Last year in December, Sacramento’s Capital Stage struck box office gold with “Miss Bennet: Christmas at Pemberly” — a recently-written comedy-romance involving new episodes for the characters created by novelist Jane Austen in her 1813 classic “Pride and Prejudice.”
Now the company is presenting a second installment in what seems to be emerging as a series of well-written holiday plays with “The Wickhams: Christmas at Pemberly.”
The setting is Pemberly, a lovely estate in the English countryside, where we meet the very capable and efficient Mrs. Reynolds. She's supremely well-organized — if slightly dowdy — head servant who knows everything that goes on in the house, and upholds her considerable duties with tact and discretion.
Mrs. Reynolds: “Mrs. Darcy, you must never apologize for high standards. Have a biscuit.”
Mrs. Darcy: “Pemberly would crumble in a week without you."
Mrs. Reynolds: "Please don’t mention it again, ma’am. Praise slows me down."
Veteran actress Stephanie McVay is simply brilliant in this role. And those tasty orange biscuits that Mrs. Reynolds bakes become an ongoing sight gag, as character after character quietly gravitates to the cookie jar and steals a few of the treats.
Then there’s the newly-hired servant Cassie, a resourceful young woman from a working class background, who clearly is wise beyond her years.
Cassie: “I didn’t come here looking for someone to take care of me. I don’t need that and I don’t want it.”
Brian: “What is it that you want, then?”
Cassie: “I want books, and tea, and time to enjoy them. I want my own room, and my own bed. I want to live without worry for once in my life, with security that lasts beyond and odd job for a week…”
Need I add that Cassie is destined for romance, even if she doesn’t know it yet?
And then there’s Mr. Wickham, a charming ne’er-do-well of modest financial means, who has a penchant for landing in trouble.

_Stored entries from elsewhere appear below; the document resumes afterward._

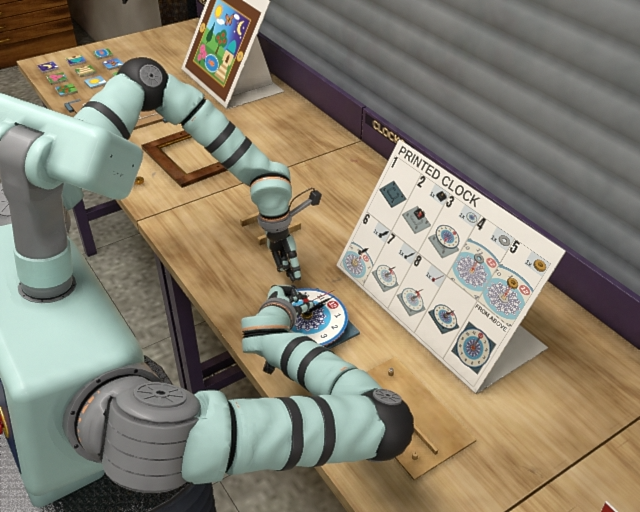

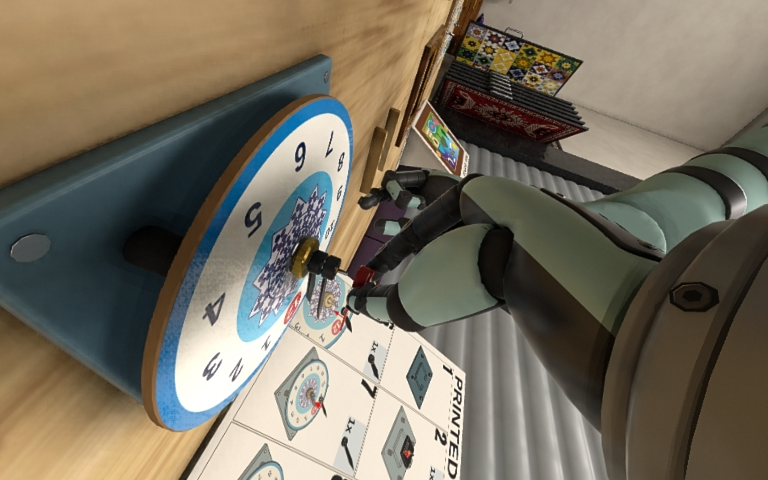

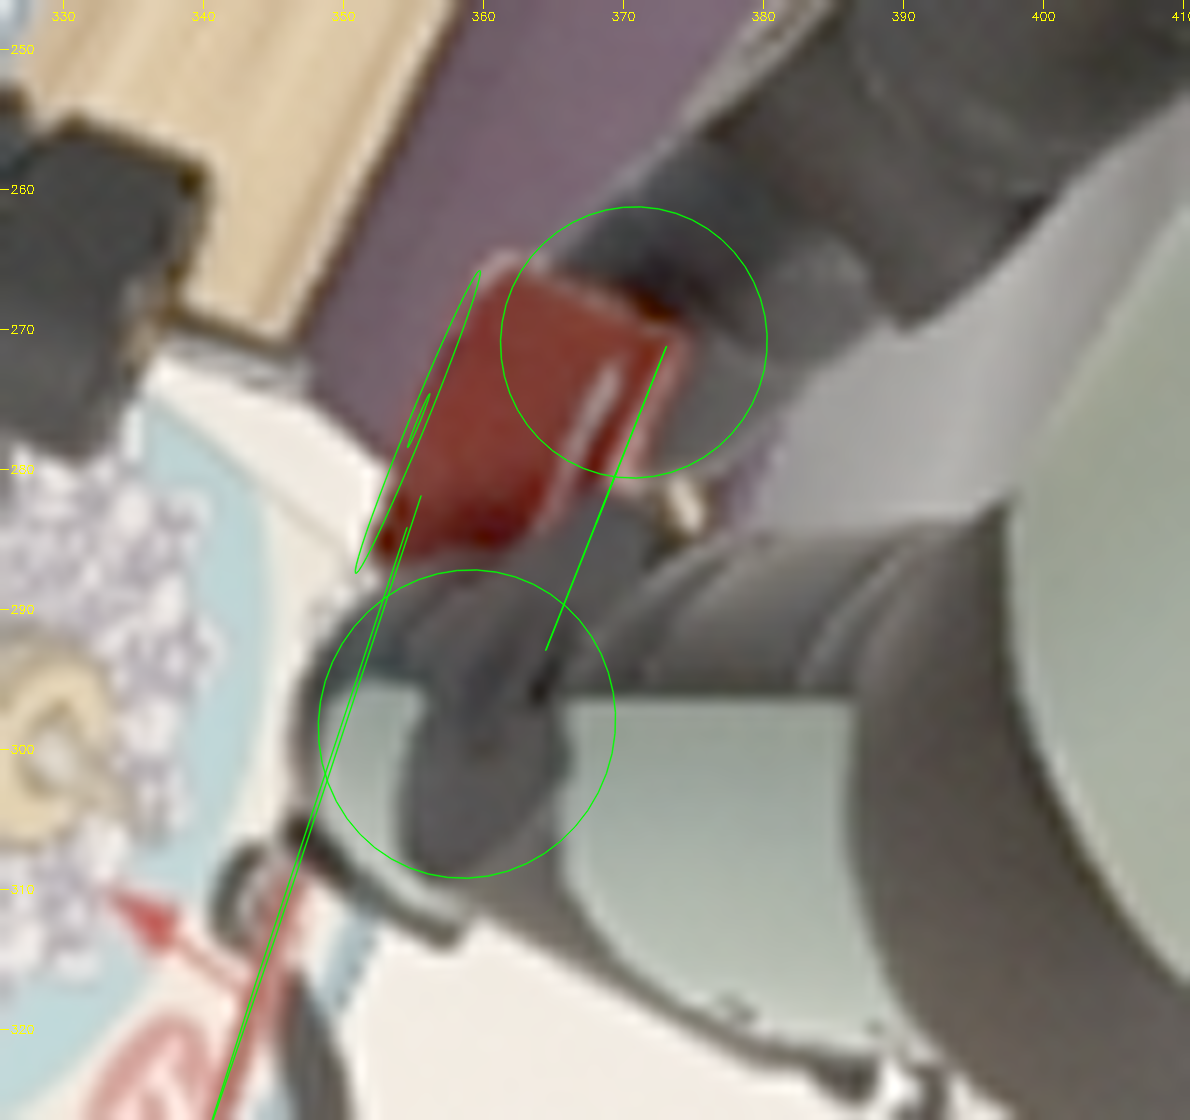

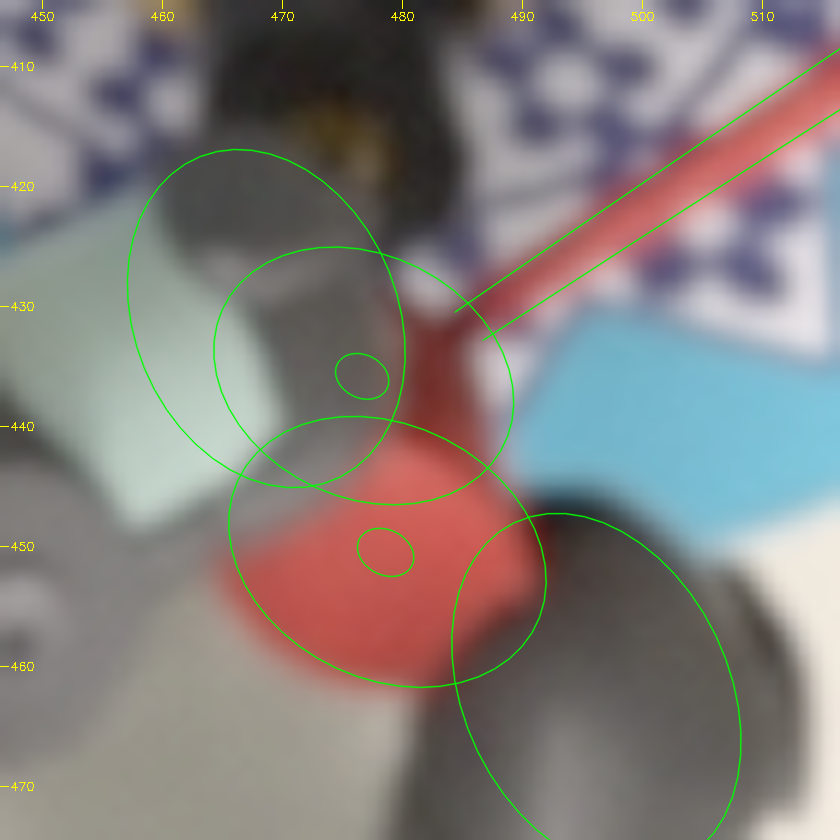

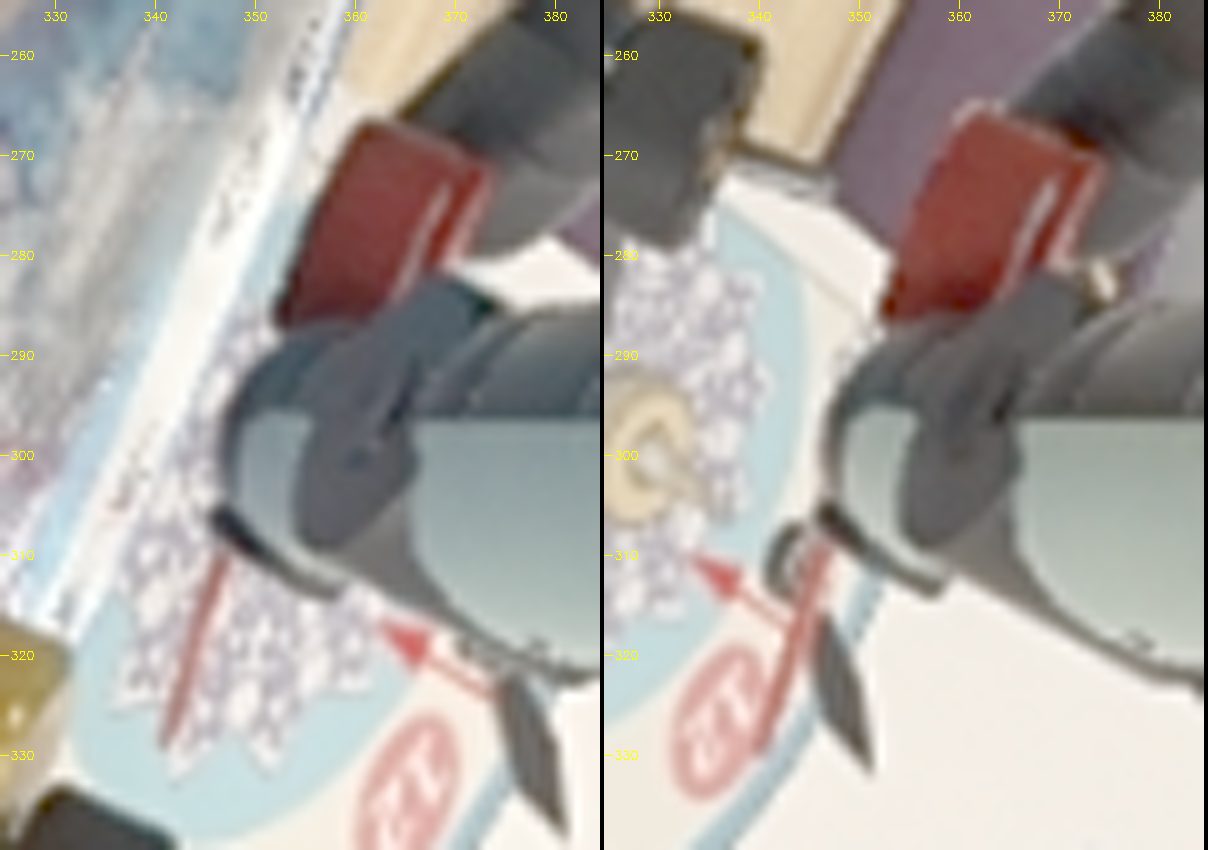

Mr. Wickham: “I have to beg. That is what life is for the rest of us who weren’t born the rich son of a rich man. You know nothing of hardship, so you nothing of hard work.”
Mr. Darcy: "You have never worked in your life. You have stolen, deceived…"
Mr. Wickham: " I have survived."
Mr. Darcy: "Yes, to the chagrin of us all."
Mix these elements with the chaotic-yet-festive atmosphere of a big formal house during the holiday season, plus a purloined letter that Mr. Wickham is desperate to recover. There are also elegant period costumes and atmospheric background music recalling the early 1800s. And there’s nimble stagecraft from director Peter Mohrmann, and heads-up performances from the ample cast.
And yes, the actor playing Mr. Darcy is none other than Rob Salas, who has directed a string of notable shows at the Davis Shakespeare Festival. Stepping into the onstage role of Mr. Darcy, Salas proves that he’s a worthy performer as well.
"The Wickhams: Christmas at Pemberly” continues through December 29 at Capital Stage in Sacramento.